Posted on Apr 2, 2010

Dewey Bozella, a once-promising amateur boxer who was wrongly imprisoned for 26 years, will speak Monday, April 5 at 6 p.m. in the Nott Memorial.

Dewey Bozella

His talk, free and open to the public, is sponsored by the student-run Speakers Forum.

In 1983, Bozella was convicted of the 1977 murder of 92-year-old Emma Crapser in her Poughkeepsie apartment. Authorities said Bozella, who was 18 at the time, killed Crapser after she walked in on him burglarizing her apartment.

The conviction was overturned when an appeals court found blacks had been kept off the jury.
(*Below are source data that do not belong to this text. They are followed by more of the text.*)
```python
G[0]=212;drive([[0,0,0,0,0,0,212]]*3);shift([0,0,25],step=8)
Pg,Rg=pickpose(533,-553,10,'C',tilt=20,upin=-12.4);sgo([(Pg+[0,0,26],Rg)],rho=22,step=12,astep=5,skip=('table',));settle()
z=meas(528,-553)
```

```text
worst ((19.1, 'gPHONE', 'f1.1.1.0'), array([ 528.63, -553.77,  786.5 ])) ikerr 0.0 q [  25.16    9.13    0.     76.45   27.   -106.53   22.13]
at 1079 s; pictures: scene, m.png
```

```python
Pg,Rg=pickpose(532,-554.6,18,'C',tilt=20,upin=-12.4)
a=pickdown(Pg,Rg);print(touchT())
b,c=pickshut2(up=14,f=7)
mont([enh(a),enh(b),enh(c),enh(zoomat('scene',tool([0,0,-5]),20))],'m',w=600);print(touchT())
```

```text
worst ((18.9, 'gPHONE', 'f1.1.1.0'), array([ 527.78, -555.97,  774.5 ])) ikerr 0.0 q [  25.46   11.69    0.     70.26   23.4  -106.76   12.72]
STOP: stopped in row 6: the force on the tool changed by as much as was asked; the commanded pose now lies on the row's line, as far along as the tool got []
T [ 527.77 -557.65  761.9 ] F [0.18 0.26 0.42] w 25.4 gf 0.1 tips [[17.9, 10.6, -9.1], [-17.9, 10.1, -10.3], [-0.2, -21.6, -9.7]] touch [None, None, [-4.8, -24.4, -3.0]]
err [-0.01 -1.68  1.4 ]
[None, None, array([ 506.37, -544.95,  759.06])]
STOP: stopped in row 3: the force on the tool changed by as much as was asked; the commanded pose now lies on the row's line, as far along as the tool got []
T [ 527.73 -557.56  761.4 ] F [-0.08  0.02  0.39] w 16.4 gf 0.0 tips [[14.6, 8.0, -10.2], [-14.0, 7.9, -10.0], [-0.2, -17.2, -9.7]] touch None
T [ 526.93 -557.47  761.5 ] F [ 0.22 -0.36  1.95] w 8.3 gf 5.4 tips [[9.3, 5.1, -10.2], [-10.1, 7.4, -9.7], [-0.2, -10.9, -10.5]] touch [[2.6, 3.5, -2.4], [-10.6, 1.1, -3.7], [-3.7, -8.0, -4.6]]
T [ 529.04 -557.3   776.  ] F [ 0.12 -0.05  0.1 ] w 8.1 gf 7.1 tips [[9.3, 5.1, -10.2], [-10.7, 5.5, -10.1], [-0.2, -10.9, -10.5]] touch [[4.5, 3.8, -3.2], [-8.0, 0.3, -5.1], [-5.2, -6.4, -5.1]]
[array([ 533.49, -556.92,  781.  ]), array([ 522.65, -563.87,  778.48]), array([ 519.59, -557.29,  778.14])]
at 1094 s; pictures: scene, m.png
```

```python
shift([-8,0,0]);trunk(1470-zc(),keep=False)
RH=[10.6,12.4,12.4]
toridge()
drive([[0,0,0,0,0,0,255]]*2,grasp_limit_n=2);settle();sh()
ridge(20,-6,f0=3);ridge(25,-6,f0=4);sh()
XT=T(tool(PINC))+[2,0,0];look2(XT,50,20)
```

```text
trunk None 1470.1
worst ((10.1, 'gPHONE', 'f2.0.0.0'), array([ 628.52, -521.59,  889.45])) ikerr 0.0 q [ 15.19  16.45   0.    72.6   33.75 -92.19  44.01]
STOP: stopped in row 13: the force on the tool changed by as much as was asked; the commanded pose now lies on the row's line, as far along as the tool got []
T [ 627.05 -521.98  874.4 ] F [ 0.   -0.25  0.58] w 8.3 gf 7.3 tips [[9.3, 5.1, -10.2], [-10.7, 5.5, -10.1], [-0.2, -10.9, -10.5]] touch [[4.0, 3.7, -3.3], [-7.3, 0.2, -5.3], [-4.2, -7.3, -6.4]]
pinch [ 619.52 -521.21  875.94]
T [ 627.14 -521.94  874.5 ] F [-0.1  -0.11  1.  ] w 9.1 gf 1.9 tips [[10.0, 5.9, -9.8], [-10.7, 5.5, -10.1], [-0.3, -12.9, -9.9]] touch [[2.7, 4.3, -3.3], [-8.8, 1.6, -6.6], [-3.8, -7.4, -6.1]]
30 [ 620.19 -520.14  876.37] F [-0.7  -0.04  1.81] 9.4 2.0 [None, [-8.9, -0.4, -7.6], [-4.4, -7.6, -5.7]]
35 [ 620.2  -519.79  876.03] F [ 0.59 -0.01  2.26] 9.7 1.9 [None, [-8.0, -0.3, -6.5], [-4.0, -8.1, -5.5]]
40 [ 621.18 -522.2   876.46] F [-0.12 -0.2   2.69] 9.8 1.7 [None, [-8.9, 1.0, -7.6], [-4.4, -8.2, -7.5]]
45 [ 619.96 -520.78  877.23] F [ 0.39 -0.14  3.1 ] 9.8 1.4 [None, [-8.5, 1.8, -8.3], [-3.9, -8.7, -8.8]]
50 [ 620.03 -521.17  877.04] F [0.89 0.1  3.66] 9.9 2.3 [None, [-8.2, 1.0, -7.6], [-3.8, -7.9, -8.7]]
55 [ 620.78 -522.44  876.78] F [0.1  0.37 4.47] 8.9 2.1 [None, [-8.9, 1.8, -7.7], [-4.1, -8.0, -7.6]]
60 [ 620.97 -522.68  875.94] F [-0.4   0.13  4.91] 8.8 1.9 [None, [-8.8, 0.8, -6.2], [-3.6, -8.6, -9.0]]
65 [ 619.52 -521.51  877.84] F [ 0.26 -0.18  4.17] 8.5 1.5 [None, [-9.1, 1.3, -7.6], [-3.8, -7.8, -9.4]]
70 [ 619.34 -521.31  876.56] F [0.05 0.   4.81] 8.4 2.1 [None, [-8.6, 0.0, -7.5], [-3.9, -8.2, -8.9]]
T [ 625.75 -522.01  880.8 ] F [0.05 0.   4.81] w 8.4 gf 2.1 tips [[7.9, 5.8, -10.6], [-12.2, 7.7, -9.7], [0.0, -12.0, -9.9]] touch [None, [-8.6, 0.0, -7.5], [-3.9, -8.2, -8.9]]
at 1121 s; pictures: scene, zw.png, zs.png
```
Bozella was retried and convicted in 1990 and sentenced to 20 years to life in state prison.

Bozella continued to insist he was innocent and fought to have his conviction dismissed. He was denied parole on four separate occasions, because he said “they wanted me to admit my crime and say I was sorry. I couldn’t do that. I could never admit to something I didn’t do.”

In 2007, after he had exhausted all of his appeals, Bozella convinced The Innocence Project to investigate his case, which eventually led to a ruling last October by a judge who overturned Bozella’s conviction.

Supreme Court Justice James Rooney of Putnam County agreed with Bozella’s legal team that the Dutchess County district attorney had failed to disclose crucial evidence which would have proved Bozella’s innocence.

“This court does not lightly disturb a conviction in such a serious case as this in which the defendant was twice convicted by jury verdicts of the cruel and cowardly murder of a 92-year-old woman within the sanctuary of her home,” Rooney wrote in his decision. But “the legal and factual arguments advanced … are compelling, indeed overwhelming.”

The 50-year-old Bozella, who earned a master’s degree while in prison, is speaking to community groups about his experience.